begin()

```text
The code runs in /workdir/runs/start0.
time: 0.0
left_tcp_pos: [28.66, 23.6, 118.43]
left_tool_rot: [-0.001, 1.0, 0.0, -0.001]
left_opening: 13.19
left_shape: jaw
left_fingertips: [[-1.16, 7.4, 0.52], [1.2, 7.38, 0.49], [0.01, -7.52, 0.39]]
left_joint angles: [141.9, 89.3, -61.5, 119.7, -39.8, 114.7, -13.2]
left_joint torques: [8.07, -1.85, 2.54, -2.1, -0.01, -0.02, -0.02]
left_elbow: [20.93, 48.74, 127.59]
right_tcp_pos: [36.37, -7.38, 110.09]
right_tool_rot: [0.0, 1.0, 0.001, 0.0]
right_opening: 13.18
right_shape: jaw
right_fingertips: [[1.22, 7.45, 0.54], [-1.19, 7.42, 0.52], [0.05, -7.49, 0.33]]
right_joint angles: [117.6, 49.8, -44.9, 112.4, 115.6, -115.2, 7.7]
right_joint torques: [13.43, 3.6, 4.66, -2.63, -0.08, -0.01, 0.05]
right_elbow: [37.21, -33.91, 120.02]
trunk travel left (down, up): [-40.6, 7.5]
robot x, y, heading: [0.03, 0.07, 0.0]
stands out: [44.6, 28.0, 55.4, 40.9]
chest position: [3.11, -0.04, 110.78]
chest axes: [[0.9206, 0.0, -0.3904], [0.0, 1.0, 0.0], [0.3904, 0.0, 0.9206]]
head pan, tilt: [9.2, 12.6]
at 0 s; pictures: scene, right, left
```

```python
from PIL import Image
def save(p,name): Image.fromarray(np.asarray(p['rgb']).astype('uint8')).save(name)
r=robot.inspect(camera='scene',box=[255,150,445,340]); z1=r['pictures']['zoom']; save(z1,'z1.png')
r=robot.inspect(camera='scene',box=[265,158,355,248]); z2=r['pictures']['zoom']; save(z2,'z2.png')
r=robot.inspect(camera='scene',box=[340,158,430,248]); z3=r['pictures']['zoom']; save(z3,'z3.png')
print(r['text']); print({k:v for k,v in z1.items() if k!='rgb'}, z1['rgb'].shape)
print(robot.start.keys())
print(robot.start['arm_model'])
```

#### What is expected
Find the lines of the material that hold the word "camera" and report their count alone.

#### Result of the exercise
3